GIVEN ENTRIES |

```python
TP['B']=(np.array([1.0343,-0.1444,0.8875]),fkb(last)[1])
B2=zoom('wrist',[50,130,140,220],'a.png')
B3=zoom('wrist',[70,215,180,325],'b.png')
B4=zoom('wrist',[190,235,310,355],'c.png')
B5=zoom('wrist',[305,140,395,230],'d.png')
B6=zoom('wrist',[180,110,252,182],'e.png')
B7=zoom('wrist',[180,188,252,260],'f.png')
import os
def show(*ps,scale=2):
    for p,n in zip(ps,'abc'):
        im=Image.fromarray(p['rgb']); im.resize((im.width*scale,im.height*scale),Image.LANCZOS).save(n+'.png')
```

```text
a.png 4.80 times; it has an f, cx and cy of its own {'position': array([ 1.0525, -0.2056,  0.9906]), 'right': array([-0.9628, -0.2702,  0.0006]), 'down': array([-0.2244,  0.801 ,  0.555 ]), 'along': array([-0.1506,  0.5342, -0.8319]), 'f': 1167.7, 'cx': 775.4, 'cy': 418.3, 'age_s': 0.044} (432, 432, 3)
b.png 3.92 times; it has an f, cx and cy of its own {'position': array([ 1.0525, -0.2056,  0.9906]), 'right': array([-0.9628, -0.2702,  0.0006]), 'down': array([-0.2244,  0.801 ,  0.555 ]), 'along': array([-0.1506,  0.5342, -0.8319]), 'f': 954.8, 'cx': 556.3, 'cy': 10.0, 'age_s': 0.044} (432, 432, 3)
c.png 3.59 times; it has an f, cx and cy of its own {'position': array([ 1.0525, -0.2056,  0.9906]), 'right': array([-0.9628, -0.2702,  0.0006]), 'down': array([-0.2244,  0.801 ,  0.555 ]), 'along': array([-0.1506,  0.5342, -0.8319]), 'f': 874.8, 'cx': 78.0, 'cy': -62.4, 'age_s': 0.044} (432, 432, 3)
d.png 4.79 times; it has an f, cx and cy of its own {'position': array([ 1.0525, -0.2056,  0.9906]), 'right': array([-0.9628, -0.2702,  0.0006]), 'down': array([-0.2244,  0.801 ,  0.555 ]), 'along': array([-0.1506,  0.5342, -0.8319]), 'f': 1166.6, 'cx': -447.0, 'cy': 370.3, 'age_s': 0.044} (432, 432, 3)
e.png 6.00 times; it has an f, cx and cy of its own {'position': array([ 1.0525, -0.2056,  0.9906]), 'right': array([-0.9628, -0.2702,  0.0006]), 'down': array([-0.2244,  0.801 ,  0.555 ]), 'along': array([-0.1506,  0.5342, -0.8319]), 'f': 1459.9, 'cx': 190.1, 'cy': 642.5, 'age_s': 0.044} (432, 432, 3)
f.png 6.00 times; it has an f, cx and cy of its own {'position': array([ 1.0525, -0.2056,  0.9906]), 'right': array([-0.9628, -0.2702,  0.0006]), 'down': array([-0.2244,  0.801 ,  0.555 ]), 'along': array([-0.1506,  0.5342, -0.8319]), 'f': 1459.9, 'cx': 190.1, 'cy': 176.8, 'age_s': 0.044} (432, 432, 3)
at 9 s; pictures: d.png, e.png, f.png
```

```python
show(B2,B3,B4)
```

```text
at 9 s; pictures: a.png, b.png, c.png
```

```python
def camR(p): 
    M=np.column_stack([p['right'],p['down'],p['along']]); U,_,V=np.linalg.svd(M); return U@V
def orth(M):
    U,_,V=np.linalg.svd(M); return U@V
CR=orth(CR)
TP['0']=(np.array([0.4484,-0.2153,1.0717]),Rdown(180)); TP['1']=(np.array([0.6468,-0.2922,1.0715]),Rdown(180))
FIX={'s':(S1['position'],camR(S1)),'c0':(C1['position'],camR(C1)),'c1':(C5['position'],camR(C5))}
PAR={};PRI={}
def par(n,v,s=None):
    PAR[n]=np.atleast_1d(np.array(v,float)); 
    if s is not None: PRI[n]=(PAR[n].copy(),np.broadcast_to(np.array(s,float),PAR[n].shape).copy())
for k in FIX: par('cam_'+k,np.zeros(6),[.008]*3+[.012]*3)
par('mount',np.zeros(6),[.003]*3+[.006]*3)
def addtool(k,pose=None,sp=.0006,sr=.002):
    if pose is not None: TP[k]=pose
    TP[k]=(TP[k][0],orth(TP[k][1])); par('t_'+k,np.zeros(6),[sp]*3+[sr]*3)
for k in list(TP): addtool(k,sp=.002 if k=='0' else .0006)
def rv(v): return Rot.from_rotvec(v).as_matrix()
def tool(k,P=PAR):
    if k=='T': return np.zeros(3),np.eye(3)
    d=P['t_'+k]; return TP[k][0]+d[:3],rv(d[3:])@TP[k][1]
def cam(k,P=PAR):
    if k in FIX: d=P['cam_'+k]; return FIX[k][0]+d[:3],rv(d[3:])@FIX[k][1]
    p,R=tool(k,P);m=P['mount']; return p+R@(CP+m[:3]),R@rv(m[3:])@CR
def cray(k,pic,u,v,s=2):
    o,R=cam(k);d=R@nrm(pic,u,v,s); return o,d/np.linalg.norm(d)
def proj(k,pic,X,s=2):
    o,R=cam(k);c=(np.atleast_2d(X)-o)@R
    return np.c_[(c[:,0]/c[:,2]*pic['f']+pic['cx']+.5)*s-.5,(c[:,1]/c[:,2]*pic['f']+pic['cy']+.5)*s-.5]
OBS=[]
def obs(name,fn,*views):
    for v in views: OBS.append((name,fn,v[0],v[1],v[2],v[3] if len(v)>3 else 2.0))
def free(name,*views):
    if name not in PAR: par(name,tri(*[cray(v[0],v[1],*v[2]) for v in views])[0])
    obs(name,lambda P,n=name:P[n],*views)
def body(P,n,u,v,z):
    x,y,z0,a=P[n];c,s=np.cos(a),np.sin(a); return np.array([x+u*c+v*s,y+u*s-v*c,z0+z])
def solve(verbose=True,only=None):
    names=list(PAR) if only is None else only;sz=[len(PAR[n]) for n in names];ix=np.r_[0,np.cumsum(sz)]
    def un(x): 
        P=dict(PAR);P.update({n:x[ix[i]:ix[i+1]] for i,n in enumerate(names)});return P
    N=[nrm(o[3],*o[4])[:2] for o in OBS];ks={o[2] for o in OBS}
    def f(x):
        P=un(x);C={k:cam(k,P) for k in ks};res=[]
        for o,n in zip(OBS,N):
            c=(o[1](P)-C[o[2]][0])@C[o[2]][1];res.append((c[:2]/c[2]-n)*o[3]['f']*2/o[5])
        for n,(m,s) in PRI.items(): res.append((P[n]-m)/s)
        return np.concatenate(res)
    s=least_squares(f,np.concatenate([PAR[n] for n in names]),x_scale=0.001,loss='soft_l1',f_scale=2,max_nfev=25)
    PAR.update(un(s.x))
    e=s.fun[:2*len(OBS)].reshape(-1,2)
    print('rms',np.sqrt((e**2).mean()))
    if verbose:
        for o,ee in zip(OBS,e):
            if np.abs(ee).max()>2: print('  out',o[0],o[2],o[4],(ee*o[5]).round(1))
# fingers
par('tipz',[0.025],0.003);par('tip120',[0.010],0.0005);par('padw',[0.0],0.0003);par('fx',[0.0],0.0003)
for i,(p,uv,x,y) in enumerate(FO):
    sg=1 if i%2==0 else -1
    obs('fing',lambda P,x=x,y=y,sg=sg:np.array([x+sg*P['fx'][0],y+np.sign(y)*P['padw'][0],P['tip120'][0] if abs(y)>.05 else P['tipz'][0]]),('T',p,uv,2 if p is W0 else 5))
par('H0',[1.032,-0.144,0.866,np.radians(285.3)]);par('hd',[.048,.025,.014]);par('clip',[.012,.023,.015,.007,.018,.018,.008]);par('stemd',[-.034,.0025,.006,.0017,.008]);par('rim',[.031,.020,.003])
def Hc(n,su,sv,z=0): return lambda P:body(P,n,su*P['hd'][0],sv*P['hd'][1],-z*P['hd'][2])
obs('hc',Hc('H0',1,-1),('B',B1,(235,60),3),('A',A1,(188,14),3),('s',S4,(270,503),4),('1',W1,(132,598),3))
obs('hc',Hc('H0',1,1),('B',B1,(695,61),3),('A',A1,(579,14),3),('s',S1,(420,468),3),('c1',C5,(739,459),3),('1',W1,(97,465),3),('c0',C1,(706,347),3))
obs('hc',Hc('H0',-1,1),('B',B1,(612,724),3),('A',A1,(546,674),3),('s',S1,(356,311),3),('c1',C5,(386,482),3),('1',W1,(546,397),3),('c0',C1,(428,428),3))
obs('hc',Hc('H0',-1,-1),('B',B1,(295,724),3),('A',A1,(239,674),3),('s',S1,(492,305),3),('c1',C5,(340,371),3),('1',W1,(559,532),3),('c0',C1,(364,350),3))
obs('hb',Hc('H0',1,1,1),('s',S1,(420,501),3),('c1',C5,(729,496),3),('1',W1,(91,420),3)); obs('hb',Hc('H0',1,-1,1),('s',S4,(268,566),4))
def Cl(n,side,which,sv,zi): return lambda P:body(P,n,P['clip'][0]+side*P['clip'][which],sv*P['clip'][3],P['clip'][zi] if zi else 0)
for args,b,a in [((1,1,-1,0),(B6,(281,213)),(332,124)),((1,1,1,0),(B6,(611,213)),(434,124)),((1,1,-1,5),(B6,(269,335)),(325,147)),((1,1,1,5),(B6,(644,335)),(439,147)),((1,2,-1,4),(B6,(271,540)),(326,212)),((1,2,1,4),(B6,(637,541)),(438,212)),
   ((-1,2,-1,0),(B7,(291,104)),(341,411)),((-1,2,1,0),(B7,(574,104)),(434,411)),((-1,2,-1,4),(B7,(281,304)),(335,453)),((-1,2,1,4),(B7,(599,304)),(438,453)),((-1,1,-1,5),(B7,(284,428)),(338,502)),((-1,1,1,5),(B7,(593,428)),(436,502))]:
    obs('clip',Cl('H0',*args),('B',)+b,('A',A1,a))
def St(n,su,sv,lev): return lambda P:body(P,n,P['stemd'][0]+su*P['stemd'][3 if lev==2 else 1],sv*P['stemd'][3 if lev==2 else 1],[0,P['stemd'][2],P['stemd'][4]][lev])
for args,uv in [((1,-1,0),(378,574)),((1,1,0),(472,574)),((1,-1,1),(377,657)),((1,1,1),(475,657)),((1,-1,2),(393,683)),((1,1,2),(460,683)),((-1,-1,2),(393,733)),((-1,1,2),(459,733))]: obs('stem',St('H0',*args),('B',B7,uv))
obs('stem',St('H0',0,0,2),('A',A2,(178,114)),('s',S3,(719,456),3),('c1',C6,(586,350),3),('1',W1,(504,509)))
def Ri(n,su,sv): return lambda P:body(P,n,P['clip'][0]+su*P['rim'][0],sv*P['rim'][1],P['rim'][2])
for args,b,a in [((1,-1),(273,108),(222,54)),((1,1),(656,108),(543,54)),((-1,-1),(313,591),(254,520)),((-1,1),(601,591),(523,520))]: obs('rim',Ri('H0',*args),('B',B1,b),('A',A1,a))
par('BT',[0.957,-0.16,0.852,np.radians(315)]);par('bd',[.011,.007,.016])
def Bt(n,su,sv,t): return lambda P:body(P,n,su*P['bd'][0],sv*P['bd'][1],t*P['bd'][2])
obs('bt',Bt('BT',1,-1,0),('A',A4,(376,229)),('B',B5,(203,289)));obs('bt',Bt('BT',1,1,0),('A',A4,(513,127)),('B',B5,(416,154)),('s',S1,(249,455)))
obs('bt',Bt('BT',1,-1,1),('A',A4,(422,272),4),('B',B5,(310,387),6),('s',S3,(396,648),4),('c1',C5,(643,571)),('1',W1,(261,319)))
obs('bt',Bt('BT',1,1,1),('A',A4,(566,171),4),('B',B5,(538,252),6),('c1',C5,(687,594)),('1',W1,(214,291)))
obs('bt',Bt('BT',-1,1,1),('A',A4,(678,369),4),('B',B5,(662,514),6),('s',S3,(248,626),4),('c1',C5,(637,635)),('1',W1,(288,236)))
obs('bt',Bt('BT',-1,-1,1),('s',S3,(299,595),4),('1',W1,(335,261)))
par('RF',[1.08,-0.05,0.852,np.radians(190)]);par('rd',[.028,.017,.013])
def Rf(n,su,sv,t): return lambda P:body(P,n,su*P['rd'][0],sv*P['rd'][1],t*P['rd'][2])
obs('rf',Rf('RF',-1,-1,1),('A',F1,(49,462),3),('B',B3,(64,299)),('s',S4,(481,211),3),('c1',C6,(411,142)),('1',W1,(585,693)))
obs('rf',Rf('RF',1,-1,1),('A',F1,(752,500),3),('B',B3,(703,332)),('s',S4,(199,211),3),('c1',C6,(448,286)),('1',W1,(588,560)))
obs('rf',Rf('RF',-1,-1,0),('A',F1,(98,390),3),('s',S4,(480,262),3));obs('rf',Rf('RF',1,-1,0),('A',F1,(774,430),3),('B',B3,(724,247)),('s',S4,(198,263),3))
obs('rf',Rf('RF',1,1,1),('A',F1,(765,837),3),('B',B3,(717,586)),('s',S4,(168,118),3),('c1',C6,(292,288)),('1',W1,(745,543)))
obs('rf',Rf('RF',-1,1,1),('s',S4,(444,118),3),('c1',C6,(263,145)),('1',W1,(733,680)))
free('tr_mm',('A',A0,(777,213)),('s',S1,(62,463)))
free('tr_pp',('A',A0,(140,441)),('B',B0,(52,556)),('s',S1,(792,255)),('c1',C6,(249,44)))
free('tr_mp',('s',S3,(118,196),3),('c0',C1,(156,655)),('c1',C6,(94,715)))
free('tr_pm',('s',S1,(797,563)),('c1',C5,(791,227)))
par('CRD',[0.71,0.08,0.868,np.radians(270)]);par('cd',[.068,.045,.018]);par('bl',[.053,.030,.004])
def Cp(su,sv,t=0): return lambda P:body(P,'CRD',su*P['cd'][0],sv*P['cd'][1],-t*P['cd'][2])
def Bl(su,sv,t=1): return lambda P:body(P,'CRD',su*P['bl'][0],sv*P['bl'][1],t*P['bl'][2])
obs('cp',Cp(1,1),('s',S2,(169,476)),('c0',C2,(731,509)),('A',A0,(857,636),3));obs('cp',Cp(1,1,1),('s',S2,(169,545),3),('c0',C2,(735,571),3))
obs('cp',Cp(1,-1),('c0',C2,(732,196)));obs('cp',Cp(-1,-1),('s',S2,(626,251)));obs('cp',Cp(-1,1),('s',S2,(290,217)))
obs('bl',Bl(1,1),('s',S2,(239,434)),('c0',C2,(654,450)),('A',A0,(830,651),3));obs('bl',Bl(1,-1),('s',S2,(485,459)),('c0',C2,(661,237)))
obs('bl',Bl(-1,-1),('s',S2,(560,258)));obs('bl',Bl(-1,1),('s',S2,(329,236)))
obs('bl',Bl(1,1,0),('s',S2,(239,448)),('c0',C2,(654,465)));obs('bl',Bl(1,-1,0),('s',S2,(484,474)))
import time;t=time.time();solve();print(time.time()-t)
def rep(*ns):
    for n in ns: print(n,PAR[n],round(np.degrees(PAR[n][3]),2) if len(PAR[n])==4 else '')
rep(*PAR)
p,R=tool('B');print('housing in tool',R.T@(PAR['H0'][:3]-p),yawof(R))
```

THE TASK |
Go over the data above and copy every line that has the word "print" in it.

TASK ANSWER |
    print('rms',np.sqrt((e**2).mean()))
            if np.abs(ee).max()>2: print('  out',o[0],o[2],o[4],(ee*o[5]).round(1))
import time;t=time.time();solve();print(time.time()-t)
    for n in ns: print(n,PAR[n],round(np.degrees(PAR[n][3]),2) if len(PAR[n])==4 else '')
p,R=tool('B');print('housing in tool',R.T@(PAR['H0'][:3]-p),yawof(R))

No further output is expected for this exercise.